The art-rock band Field Music – formed of brothers Peter and David Brewis – have taken on several guises over the past few years. On their 2018 album Open Here, the Sunderland musicians wrote songs that situated them distinctly in the post-Brexit malaise: their hometown was the first to declare that it had voted for Leave in the 2016 referendum, and the Brewises, inspired by fatherhood to develop a new-found connection to politics, responded with a record that seemed to take the result personally. “I’m sure it’ll be good fun/Making money at your kids’ expense/To a place where everything’s easy/Feeding my baby with stamps,” they sang on “Goodbye to the Country”.
Then, in January 2020, they released Making a New World, a strange, ultra-conceptual album that took them right out of the current moment. The songs were first composed for an Imperial War Museum project and considered the after-effects of the First World War. The album was wide-ranging and sophisticated in its subject matter, but listening to it felt jarring and confusing: were Field Music still interested in writing catchy songs, you wondered, or had they got bored of being one of the few bands still lurking from the mid-2000s heyday of guitar-led indie pop, and side-stepped right into the avant-garde?
Flat White Moon confirms that that was just a digression. On their eighth studio album, the pair have returned to what they’re best at: writing heartfelt pop tunes about everyday matters. That isn’t to say that this record is mundane – for Field Music’s charm has always been their jolty guitar melodies, sing-along vocals and novel instrumentation. And all of these pleasing attributes feature heavily here.
On “Do Me a Favour”, the Brewis brothers sing together in harmony. “When you are out there/With no one to hold on to/You’ll be strong enough,” they croon with a light touch, “enough” fluttering over four syllables. It’s one of the album’s most straightforward songs, but an exemplum of the duo’s sharp songwriting and crisp production. The acoustic guitars lose none of their acrylic twang even over rolling drums, while both brothers’ voices feel pleasingly elastic in their ability to twist and stretch.
The influence of the Beatles is felt more than ever before.

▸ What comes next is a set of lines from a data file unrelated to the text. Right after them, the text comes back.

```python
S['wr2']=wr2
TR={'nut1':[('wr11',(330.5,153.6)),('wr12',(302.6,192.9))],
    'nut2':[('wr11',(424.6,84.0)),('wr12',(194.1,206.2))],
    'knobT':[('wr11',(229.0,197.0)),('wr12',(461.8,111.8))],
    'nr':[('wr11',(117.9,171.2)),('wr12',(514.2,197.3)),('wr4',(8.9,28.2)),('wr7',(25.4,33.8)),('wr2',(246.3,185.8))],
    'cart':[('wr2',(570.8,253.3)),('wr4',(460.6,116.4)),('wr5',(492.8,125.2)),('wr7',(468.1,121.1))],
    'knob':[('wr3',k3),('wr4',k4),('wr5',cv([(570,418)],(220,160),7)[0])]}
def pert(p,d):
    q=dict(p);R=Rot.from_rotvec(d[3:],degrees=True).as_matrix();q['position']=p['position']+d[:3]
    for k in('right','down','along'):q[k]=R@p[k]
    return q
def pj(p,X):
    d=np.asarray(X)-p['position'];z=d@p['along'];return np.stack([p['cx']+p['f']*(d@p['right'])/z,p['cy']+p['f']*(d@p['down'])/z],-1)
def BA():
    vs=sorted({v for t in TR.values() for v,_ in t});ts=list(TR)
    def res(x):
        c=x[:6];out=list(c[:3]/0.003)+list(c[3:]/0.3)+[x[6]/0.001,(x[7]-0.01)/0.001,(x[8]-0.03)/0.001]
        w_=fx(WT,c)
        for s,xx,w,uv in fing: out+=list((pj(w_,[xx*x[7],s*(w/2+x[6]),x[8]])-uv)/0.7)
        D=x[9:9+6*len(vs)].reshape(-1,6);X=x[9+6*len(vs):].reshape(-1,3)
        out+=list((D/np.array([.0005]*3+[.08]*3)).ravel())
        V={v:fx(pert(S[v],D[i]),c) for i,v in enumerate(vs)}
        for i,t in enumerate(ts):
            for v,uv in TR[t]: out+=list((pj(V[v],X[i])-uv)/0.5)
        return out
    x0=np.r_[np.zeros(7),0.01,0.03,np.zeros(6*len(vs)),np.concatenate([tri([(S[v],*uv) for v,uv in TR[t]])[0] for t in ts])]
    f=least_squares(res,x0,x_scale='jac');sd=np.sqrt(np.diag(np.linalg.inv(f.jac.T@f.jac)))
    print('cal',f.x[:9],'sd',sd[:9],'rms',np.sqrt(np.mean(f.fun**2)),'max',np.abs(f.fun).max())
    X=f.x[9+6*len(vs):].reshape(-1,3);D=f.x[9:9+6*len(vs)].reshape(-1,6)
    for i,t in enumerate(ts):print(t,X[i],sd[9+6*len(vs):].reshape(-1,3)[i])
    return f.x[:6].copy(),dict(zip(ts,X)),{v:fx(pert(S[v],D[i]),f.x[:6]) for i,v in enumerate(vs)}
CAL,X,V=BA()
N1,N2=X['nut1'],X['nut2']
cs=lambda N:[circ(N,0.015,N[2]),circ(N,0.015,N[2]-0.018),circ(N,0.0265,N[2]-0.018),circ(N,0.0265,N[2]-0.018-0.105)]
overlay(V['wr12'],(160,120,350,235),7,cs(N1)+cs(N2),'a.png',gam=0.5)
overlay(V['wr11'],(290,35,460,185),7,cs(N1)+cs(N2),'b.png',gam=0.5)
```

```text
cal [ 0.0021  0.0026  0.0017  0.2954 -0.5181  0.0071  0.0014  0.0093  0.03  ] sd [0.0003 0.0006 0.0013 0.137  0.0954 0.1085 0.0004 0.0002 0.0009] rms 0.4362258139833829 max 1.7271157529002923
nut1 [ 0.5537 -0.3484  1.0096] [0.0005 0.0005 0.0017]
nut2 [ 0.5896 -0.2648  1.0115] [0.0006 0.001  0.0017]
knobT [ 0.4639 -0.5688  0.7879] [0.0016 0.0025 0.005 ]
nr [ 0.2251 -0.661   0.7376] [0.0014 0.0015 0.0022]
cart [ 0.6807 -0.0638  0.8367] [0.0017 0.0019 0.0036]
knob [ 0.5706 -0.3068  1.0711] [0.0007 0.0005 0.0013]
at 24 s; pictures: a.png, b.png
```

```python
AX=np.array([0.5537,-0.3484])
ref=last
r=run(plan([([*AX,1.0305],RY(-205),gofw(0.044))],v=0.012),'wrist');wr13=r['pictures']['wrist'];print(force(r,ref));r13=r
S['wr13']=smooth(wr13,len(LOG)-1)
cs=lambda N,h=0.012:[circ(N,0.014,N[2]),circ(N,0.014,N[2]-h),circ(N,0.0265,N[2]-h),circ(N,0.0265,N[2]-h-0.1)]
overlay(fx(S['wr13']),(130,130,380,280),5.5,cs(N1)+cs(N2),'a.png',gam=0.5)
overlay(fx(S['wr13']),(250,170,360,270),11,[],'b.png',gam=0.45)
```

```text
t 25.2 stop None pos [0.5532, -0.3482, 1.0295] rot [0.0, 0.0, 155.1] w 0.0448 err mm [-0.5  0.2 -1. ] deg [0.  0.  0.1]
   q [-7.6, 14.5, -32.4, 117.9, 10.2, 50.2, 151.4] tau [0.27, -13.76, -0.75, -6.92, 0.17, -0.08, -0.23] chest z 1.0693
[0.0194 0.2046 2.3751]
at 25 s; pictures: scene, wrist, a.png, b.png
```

It’s always been there in the charming, bright-boy ordinariness to the Brewises’ vocals – both brothers have tones not all too different from Paul McCartney’s, save for the different regional accents. But here there are also shards of Lennon and McCartney-esque writing in the string-led “When You Last Heard from Linda”, whose off-kilter melancholy makes it sound like a Revolver B-side. “How could she leave you/When you needed her so/Do you think she knew?” ends the track, a despondent meditation on grown-up loneliness. Album opener “Orion from the Street” sits somewhere between “Lucy in the Sky With Diamonds” and the nursery rhyme “Row, Row, Row Your Boat”, its quasi-hallucinogenic quality making the song the vaguest, most impressionistic, on the record – and one of the bleakest: “A wish to fall in the deepest sleep/If death is but a dream.”
Between these snappy melodies and quirky riffs lies a darker sensibility. Field Music’s inherent playfulness (most evident in the smallest of musical ideas – the “ooh la-la-la” of “No Pressure”, and the Beach Boys-reminiscent call and response of “Invisible Days”) rubs up against the often obscure sadness of their lyrics, which speak of loss and grief, and the strange guilt of dealing with those experiences while having to get on with the social interactions that come with each new day. The bubbling synths of “The Curtained Room” brighten the track, even though its lyrics weigh heavy like a eulogy. A maraca leads “Meant to Be”, almost disguising the despair at its heart: “Never was I the boy I was meant to be.”
It’s this tension that makes Field Music’s writing so intriguing and so perfectly human – and proves that to hang an album over a concept, or even to attempt to mark a specific time and place with songs, is not necessarily to make a record more believable. It’s the Brewises’ day-to-day matter-of-factness that makes Flat White Moon so warm.